Ceux qui m’ont appris à sourire (The Dark Love - Cyk version)

Chapitre 3 : Théo et Saint-Exupéry

2464 mots, Catégorie: T

Dernière mise à jour 02/11/2023 15:10

Chapitre 3

ooOoo Théo et Saint-Exupéry ooOoo


Cyril n’avait rien contre le sport, ce qu’il n’appréciait pas, c’était l’étape des vestiaires, elle lui demandait plus d’énergie que la séance d’éducation physique en elle-même. Ses camarades étaient toujours en effervescence à l’approche de ce cours. De manière générale, ils se comportaient comme des bêtes sauvages du matin au soir. Ils parlaient fort, voire ils beuglaient. Ils couraient dans tous les sens, ils ne tenaient jamais en place… Cette exaltation prébubère était décuplée pendant les heures de sport. Officiellement, personne ne souffrait d’hyperactivité dans la classe, mais Cyril n’aurait pas été aussi affirmatif, ou alors c’était lui qui était anormalement amorphe pour un adolescent.

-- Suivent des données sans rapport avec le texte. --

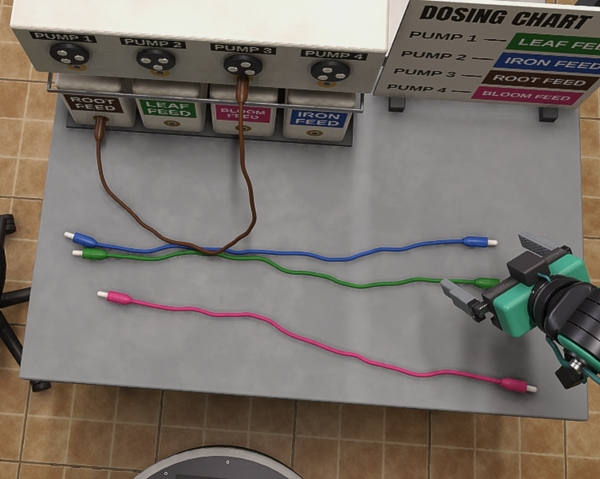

Malgré tous ces petits mecs aux trop-pleins d’énergie qui s’alpaguaient régulièrement pour chahuter, l’agitation collective restait plutôt bon enfant, mais, à chaque fois, l’ambiance dans la pièce empestant la sueur et le renfermé changeait radicalement quand Théo Rivoli pénétrait dans les vestiaires de son pas léger. L’intensité des voix diminuait de quelques décibels sur son passage, le temps qu’il rejoigne le coin laissé vide, plus ou moins consciemment par les autres, pour qu’il s’y installe.

Théo était différent. Il aurait été difficile pour Cyril de décrire pourquoi et comment avec exactitude, il était juste évident pour tous qu’il détonnait dans le décor. C’était déjà le cas à l’école primaire, l’entrée au collège n’avait fait qu’empirer la chose. Déjà, Théo ne marchait pas : il sautillait. Il avait la dégaine joyeuse d’un héros de dessin-animé. À douze ans, tous les élèves mâles avaient encore leur voix de garçonnet, celle de Théo était encore plus aiguë que les autres, et il ne faisait aucun effort pour atténuer le phénomène, bien au contraire. Il jactait et chantonnait avec un dynamisme exubérant. À sa place, Cyril n’oserait même pas ouvrir la bouche, car lui, justement, avait le problème inverse : sa voix était plus grave que celles de ses camarades, alors il évitait de trop parler pour ne pas avoir l’air d’une brute.

 

Au début de l’année, tout se passait "correctement". Cyril aurait plutôt dit que tout se passait, point. Pas d’esclandre, pas de réelle tension, pas de moquerie. Un tel état de grâce ne pouvait durer indéfiniment. Il fallait simplement attendre que les jeunots prennent leurs marques. Le temps qu’ils forment des clans, que les plus hardis prennent confiance en eux, histoire de pouvoir écraser les plus faibles, et ainsi montrer à la plèbe préadolescence qui étaient les plus forts. Théo était une cible toute désignée. Sur un tableau de chasse de prédateur-harceleur standard, il faisait au moins partie du top cinq des proies faciles.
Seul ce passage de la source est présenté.